Mechanism: Gases diffuse across membranes based on partial pressure gradients.
- Higher partial pressure of oxygen (O2) outside compared to inside promotes diffusion into the organism; vice versa for carbon dioxide (CO2).
Media Types:
- Gases diffuse more readily in water than in air due to the solubility of gases.
Evolutionary Strategies:
- Larger surface area, thinner membranes, and strategies like countercurrent exchanges in gills maximize diffusion rates.

Structure: Gills composed of thin filaments and lamellae increase surface area.
Advantages:
- Highly efficient at gas exchange due to the large surface area and proximity to blood supply.

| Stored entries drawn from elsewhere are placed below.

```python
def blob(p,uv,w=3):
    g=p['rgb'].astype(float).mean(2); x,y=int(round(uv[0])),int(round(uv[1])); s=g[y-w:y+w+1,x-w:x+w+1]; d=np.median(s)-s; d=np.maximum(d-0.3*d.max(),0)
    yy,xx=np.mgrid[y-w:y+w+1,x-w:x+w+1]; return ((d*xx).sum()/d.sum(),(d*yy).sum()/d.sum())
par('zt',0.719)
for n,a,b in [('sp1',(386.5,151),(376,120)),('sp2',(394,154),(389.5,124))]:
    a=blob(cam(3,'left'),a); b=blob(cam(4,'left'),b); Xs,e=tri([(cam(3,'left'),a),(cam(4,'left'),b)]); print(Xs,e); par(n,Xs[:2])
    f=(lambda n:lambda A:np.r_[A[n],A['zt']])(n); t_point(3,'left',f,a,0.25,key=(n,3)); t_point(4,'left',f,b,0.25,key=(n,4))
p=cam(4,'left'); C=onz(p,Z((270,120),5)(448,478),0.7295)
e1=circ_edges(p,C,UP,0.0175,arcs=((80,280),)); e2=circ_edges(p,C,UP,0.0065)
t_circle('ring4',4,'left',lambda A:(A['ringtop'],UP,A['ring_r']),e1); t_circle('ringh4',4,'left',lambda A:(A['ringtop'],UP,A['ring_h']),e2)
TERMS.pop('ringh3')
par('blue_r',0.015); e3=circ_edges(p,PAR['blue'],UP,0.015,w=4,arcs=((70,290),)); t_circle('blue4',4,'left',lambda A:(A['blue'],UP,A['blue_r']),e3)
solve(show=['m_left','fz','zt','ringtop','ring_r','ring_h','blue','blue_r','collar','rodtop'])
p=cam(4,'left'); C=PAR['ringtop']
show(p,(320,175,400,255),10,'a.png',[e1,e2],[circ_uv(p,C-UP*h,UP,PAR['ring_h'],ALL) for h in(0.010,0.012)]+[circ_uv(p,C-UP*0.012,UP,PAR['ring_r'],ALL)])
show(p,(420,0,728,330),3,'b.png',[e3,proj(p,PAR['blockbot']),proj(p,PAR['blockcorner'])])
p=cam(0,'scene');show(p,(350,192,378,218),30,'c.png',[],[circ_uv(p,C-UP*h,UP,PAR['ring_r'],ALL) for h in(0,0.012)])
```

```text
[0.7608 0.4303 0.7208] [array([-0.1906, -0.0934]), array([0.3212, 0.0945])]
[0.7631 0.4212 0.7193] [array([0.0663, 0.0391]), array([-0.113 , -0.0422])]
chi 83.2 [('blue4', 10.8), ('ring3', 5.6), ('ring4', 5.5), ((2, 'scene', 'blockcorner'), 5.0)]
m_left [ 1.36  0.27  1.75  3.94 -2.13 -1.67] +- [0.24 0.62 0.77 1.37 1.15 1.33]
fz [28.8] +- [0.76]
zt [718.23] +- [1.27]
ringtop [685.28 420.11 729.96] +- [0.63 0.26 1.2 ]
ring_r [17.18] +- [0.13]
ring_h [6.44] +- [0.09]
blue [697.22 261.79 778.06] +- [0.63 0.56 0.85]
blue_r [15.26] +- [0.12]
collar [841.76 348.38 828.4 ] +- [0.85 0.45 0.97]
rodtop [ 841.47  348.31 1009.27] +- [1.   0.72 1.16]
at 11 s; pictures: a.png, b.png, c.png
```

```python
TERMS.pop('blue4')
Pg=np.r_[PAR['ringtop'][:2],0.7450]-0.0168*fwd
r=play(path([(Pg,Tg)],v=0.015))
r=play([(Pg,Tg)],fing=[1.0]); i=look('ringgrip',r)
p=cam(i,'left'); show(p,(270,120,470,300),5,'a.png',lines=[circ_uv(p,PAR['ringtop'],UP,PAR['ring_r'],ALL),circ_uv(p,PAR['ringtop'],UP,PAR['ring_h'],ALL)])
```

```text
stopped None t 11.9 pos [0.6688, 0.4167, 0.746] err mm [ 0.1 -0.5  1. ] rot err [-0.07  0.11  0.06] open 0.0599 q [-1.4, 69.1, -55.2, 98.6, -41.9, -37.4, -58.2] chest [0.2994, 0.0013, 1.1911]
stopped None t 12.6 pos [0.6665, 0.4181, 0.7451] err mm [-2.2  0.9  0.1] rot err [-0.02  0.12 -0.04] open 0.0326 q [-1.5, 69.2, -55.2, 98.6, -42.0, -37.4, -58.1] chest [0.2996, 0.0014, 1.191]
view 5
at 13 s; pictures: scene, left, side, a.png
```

- Supports respiration in aquatic environments where oxygen is less abundant than in air.
Disadvantages:
- Vulnerable to damage and obstruction.
- Requires constant flow of water for gas exchange to be effective.

Countercurrent Flow:
- Blood flows in the opposite direction of water movement over the gills.
- Advantage: Maintains a gradient for oxygen diffusion throughout the entire length of the gill.
Concurrent Flow:
- Blood and water flow in the same direction.
- Disadvantage: Results in rapid equilibrium; reduces efficiency of gas exchange as less oxygen is absorbed compared to countercurrent flow.